Until this week I'd never heard of Lord Wei. According to Wiki he's a 35-year-old social entrepreneur who is associated with David Cameron's Big Society as an unpaid adviser.
Nat Wei wants to help change society: in other words to further socially engineer the population.
Along with more of his colleagues he has decided there should be a National Retirement Service for senior citizens. According to Mr Wei, us baby-boomers are a drain on government resources because we cost the taxpayer double that of non-retired households in NHS services - £5,200 against £2,800. Of course the fact that older people may have more health problems doesn't enter the equation.
A few of his ideas include setting up local networks of recently retired individuals who would organise excursions to meet with young people looking to help set up a business or us oldies could help groups of older, frailer pensioners in nursing homes.
Sometimes I wonder if Mr Wei and his ilk live in the real world.
When I first retired, I undertook a small selection of voluntary positions, but quickly decided working for nothing wasn't how I wished to spent my retirement years. In two of the 'charities' with which I was involved, I found myself more qualified than most of the highly paid staff, who used volunteers like myself for the more tedious tasks involved with social work. Running around the various agencies for paperwork to be signed or sitting for hours in dismal court waiting rooms isn't how many of us want to spend our time. None of those who 'joined' these two charities with me stayed longer than three months.

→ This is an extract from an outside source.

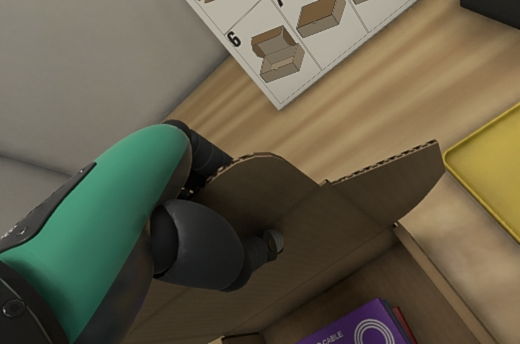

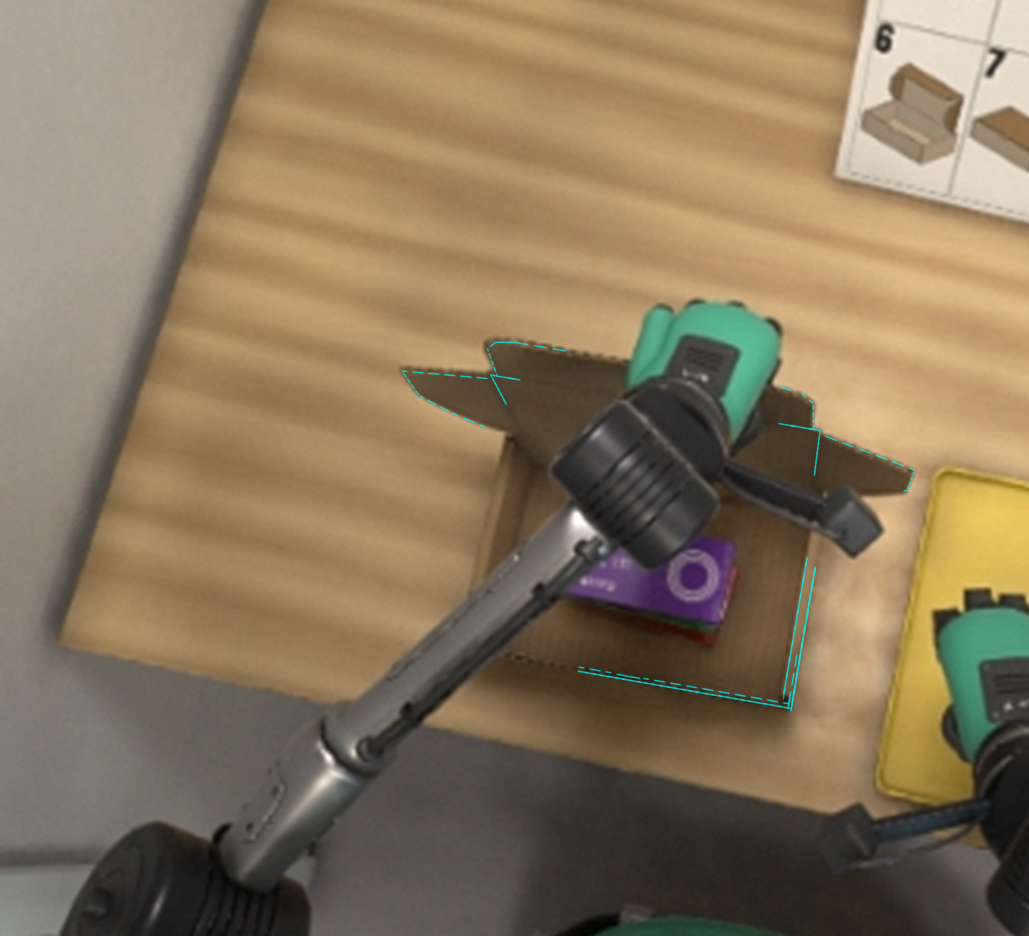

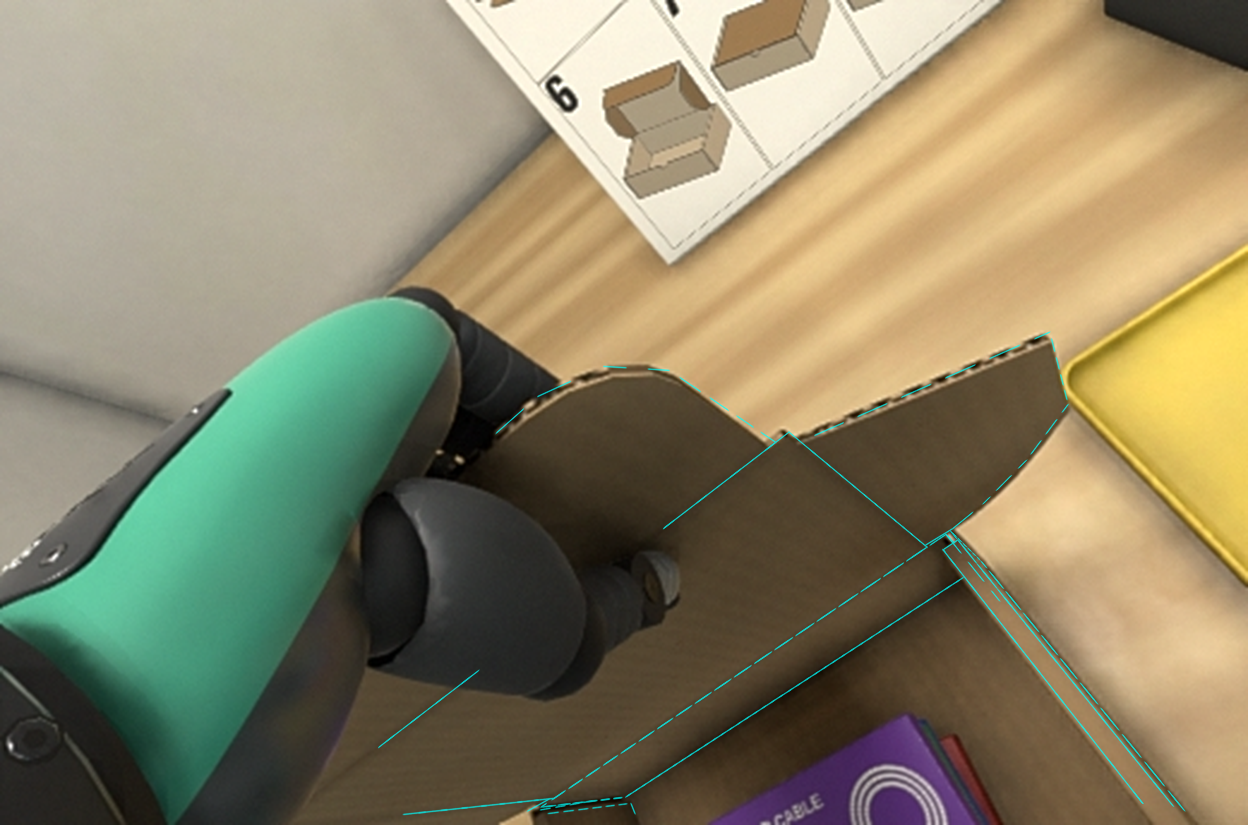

The manager of one actually suggested that, instead of meetings being held in the charity's offices, volunteers from rural areas (there were a few of us) could hold meetings in their own homes. "That would be a nice wee change for us desk-bound folk to have a day out," she said. I refused and told her my home was not an extension of her office.

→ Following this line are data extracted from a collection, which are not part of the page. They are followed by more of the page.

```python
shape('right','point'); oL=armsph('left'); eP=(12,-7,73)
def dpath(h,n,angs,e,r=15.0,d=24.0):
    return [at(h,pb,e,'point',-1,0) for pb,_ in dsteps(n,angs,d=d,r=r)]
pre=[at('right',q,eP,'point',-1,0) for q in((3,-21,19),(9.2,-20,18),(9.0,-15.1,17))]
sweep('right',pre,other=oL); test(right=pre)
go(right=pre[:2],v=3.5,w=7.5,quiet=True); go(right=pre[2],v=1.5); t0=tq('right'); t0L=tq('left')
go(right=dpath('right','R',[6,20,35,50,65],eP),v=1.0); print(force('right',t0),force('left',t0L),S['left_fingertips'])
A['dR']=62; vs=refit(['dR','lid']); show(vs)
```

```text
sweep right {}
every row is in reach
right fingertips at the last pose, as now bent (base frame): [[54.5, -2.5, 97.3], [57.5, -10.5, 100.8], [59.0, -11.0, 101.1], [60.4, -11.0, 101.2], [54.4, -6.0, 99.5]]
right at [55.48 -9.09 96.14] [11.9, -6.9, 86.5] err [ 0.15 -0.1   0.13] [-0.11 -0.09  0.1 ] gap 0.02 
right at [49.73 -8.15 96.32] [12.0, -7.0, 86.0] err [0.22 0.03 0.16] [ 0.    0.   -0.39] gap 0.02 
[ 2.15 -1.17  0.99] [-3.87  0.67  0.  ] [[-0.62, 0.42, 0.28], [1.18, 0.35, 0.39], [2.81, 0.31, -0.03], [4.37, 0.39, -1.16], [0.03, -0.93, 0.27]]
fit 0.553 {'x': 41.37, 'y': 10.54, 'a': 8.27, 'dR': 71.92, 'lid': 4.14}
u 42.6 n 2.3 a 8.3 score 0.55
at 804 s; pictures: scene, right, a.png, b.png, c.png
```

I wonder if Mr Wei has ever tried to offer help to those in nursing homes. It's a ludicrous idea that nursing homes would welcome more able strangers into their midst and the reason they are so reluctant is because of the endless legislation involved in the private care of the elderly. First there is Health and Safety. All staff (including volunteers) require regular training in H and S and no nursing home or care home will pay for volunteers to attend training courses.
The voluntary sector has become a bureaucratic mess with many charities offering similar services. How some gain their 'client' group can be more by error than design. Many requiring help can be passed through several of these agencies.

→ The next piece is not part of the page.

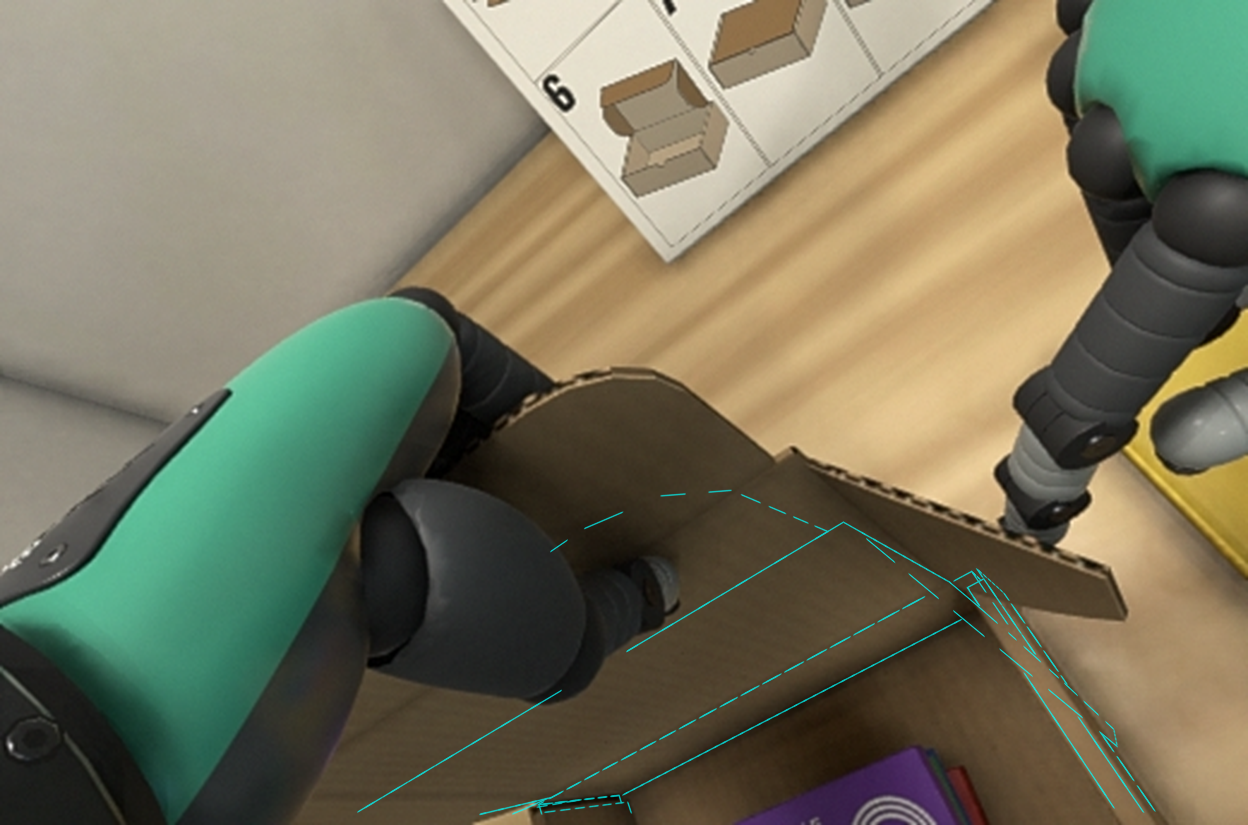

Back to Mr Wei's idea of a National Retirement Service. He's not keen on pensioners wasting time playing golf, gardening or caring for young or elderly relatives. He wants oldies to 'be useful'.
Some of his suggestions are just common sense, but no older person - after working for 40+ years - should be made to feel that they must contribute to a National Retirement Service. Using unpaid pensioners instead of training a paid workforce will not make a healthy economy or society.